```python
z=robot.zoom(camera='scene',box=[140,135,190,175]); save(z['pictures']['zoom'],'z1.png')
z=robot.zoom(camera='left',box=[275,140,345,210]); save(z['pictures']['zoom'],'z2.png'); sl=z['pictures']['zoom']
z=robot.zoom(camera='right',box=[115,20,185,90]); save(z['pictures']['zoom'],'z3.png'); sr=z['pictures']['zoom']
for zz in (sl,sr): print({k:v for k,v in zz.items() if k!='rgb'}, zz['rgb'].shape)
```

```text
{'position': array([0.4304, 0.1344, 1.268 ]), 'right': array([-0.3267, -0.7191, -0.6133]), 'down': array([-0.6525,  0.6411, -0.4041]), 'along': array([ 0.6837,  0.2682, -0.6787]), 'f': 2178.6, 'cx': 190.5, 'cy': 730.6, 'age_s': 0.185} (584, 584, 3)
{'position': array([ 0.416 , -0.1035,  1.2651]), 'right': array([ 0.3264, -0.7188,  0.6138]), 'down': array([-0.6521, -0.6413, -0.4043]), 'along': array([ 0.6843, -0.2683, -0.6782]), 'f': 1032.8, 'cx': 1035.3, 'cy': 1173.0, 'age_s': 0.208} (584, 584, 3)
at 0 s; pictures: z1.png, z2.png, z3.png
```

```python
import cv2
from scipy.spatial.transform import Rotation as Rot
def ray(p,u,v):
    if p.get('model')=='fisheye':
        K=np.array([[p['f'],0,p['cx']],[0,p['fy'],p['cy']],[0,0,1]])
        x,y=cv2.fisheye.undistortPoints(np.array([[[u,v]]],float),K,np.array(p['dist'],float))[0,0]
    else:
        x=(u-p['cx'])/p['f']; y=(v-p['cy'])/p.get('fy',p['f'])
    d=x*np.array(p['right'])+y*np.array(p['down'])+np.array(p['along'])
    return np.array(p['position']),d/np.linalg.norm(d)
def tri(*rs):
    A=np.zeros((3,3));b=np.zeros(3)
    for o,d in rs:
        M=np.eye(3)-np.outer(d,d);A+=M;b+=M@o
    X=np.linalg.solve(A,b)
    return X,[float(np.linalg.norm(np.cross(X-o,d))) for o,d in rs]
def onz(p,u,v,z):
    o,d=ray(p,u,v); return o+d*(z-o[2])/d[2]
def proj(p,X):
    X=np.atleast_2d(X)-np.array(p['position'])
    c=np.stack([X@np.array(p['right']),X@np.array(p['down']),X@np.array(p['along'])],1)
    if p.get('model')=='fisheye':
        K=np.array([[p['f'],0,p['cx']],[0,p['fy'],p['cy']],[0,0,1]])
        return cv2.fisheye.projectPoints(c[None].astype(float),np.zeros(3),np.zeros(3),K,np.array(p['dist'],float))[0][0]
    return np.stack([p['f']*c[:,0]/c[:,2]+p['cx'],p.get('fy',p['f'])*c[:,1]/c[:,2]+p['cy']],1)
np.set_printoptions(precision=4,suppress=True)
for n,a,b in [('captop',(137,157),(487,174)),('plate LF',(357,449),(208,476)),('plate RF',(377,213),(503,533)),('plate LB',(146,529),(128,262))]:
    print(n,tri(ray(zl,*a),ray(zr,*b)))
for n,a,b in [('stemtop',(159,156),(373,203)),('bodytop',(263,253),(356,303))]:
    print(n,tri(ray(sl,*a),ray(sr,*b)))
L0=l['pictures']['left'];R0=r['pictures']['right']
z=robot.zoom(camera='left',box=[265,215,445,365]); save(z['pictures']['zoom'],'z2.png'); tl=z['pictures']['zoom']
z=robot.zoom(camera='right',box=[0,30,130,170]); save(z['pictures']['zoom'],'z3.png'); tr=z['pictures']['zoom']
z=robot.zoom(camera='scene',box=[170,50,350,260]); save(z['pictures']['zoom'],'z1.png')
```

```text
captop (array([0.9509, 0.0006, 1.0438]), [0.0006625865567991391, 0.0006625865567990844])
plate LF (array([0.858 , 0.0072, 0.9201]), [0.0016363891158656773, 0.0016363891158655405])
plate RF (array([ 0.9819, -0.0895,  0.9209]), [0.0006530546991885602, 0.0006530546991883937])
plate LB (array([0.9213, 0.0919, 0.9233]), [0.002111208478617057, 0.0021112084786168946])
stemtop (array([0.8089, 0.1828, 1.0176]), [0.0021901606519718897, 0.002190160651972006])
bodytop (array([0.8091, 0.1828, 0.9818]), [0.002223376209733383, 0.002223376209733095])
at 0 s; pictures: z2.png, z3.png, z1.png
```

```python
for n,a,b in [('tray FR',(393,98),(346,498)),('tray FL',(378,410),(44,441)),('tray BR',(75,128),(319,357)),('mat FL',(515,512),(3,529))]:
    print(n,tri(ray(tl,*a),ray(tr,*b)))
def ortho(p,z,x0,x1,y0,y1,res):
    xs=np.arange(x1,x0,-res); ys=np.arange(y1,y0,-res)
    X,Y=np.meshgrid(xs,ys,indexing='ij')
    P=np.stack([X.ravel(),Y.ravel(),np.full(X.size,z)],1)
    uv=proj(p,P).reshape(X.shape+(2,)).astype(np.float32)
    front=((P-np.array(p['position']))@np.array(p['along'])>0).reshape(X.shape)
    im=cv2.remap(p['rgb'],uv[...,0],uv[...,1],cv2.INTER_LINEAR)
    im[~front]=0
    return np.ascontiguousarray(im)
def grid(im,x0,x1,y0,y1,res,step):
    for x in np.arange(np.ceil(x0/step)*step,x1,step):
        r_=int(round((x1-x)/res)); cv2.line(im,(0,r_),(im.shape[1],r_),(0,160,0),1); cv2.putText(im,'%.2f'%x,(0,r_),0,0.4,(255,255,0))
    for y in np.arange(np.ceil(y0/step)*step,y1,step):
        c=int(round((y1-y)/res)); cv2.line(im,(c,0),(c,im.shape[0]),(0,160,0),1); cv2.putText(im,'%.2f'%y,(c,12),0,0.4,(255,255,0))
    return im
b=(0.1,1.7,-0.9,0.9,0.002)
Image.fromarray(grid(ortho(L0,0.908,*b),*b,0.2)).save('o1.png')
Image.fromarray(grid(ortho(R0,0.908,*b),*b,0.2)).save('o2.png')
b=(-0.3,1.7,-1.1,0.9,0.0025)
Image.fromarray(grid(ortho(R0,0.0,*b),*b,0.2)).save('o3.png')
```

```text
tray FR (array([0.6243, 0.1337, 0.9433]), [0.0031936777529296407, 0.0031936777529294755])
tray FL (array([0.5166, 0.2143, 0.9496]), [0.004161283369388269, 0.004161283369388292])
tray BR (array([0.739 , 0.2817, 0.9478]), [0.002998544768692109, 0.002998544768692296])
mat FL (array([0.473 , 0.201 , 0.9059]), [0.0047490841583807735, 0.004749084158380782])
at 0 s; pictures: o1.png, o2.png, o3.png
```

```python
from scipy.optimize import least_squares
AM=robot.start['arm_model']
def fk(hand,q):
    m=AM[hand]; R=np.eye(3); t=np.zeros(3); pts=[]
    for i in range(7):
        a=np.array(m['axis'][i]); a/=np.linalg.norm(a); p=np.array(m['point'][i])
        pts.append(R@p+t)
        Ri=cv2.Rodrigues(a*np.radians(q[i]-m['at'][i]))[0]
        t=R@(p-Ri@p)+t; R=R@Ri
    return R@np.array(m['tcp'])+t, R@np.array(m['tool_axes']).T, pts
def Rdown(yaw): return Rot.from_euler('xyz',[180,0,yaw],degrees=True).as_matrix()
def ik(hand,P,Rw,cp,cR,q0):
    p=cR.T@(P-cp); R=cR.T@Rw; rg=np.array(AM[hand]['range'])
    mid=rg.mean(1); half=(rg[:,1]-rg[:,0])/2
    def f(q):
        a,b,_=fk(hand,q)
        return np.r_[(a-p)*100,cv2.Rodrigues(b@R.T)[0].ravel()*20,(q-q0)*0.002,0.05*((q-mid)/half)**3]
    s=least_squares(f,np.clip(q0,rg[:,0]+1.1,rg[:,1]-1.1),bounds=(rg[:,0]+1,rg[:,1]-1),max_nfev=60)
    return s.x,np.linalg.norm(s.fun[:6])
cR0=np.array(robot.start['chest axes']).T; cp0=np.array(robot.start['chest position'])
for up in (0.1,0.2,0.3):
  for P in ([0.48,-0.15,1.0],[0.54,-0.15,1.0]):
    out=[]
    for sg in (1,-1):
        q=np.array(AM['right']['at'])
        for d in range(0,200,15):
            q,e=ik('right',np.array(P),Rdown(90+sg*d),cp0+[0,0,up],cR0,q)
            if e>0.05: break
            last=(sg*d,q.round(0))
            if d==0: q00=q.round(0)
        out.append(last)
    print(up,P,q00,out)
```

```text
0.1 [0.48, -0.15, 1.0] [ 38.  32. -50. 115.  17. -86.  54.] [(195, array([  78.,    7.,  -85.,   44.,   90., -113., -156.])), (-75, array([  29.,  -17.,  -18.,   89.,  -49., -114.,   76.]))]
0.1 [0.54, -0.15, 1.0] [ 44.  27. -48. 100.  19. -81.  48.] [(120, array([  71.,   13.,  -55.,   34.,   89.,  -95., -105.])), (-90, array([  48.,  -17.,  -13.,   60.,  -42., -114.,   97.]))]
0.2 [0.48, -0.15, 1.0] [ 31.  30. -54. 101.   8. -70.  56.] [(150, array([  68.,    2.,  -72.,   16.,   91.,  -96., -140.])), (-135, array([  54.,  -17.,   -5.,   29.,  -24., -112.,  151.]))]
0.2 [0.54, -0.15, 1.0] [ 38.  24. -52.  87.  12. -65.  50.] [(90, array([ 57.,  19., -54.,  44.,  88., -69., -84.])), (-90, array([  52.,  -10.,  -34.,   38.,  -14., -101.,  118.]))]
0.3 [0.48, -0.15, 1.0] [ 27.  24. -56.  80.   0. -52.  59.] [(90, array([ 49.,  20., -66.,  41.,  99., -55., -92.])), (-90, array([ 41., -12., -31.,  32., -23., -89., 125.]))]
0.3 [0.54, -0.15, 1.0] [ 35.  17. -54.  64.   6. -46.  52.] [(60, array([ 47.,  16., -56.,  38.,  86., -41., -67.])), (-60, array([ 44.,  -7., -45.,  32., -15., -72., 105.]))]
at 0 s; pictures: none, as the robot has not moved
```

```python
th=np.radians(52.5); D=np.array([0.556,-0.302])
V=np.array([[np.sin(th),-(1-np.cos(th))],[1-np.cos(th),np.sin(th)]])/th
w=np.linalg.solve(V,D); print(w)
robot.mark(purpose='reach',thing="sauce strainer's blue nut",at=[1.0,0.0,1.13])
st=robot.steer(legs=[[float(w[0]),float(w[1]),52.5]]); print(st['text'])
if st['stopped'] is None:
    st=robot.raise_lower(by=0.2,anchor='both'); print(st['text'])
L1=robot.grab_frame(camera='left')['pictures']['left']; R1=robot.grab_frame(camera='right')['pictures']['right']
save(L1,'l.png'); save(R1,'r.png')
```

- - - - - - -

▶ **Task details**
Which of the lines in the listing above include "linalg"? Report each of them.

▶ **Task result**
    return np.array(p['position']),d/np.linalg.norm(d)
    X=np.linalg.solve(A,b)
    return X,[float(np.linalg.norm(np.cross(X-o,d))) for o,d in rs]
        a=np.array(m['axis'][i]); a/=np.linalg.norm(a); p=np.array(m['point'][i])
    return s.x,np.linalg.norm(s.fun[:6])
w=np.linalg.solve(V,D); print(w)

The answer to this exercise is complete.